The liquibase.command.CommandScope class is the primary high-level facade for running Liquibase operations. The API provides both a way to call individual commands and metadata about each command including human-readable descriptions and argument information.

The operations available through the command API are end-user facing, complete calls such as "update", "rollback", or "generateChangelog".

The available commands are a pluggable extension point, and the command API provides a consistent and stable way to work with the commands regardless of what extensions are installed.

sequenceDiagram
    Integration->>CommandScope: Create and configure
    Integration->>CommandScope: execute()
    CommandScope->>Liquibase Logic: Runs Business Logic
    CommandScope-->>Integration: returns data from command

API Highlights

Commands are executed through the liquibase.command.CommandScope class.

The CommandScope object defines a self-contained call to a specific command, where any configuration applied to it applies only to that command call. Each call to a command will require a separate CommandScope instance.

Creating the Command

When constructing the CommandScope object, the name of the command is passed in. For example, new CommandScope("update");

If the command has a "nested" name, include the entire command "path" such as new CommandScope("init", "project").

Setting Arguments

Arguments are added via the addArgumentValue(...) methods.

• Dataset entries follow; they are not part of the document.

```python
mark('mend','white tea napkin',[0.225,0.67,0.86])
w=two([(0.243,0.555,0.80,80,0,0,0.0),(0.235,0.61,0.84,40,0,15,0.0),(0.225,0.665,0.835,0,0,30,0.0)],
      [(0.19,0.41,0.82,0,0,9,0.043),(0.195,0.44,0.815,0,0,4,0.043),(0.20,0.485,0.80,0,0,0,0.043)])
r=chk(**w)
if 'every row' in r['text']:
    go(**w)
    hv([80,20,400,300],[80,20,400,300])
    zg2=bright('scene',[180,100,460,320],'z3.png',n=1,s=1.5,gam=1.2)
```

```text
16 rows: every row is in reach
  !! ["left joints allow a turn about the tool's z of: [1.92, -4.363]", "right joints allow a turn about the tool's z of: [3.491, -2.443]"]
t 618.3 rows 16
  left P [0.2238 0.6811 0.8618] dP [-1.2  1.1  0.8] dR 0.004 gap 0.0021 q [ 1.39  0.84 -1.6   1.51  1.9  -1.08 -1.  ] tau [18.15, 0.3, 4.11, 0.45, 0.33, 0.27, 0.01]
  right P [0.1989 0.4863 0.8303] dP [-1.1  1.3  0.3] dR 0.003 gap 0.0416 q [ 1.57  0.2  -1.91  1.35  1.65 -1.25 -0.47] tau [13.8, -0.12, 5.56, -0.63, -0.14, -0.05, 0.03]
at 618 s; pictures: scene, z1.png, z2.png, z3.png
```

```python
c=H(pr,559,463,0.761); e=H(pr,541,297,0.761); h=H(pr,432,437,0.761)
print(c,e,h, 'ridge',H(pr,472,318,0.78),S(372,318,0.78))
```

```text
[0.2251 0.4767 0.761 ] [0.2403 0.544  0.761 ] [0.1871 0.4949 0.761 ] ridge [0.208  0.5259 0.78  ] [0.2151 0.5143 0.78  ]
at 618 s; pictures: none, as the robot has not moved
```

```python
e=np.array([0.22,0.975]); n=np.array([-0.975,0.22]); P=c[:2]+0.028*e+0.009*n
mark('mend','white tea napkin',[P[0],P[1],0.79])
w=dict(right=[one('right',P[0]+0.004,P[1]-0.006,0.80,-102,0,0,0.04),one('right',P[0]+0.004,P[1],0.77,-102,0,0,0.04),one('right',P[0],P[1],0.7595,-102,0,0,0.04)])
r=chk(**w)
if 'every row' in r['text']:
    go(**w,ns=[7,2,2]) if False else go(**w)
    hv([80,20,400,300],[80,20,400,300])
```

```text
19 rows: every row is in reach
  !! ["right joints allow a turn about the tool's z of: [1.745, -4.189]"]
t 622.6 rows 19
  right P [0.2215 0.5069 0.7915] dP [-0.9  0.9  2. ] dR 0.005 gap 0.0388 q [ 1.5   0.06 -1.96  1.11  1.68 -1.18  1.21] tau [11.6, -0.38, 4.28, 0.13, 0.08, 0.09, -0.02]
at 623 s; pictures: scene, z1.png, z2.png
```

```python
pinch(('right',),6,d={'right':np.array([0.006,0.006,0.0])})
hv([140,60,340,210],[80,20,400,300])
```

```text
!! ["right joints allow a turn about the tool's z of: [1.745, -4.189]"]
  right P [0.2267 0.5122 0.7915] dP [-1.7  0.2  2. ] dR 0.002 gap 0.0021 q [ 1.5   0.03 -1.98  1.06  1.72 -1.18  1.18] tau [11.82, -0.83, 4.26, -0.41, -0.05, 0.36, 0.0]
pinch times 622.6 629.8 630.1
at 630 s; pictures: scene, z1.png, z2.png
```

The basic version uses a string argument name, such as commandScope.addArgumentValue("url", "jdbc:my://database"). This allows you to easily set any arbitrary argument, but you do have to be careful about spelling as there is no type safety.

Alternatively, you can use the version that takes a CommandArgumentDefinition you reference from the code that defines the command itself. For example, commandScope.addArgumentValue(UpdateCommandStep.URL, "jdbc:my://database"). This ensures your argument name exists and provides compile-time type safety on the value passed, but requires you to find the CommandDefinition field to use.

Configuring Output

By default, any command output will go to System.out. The "command output" is reserved for the command's actual output and is separate from the errors, logged messages, and status updates which are handled via the liquibase.logging.Logger and liquibase.ui.UIService.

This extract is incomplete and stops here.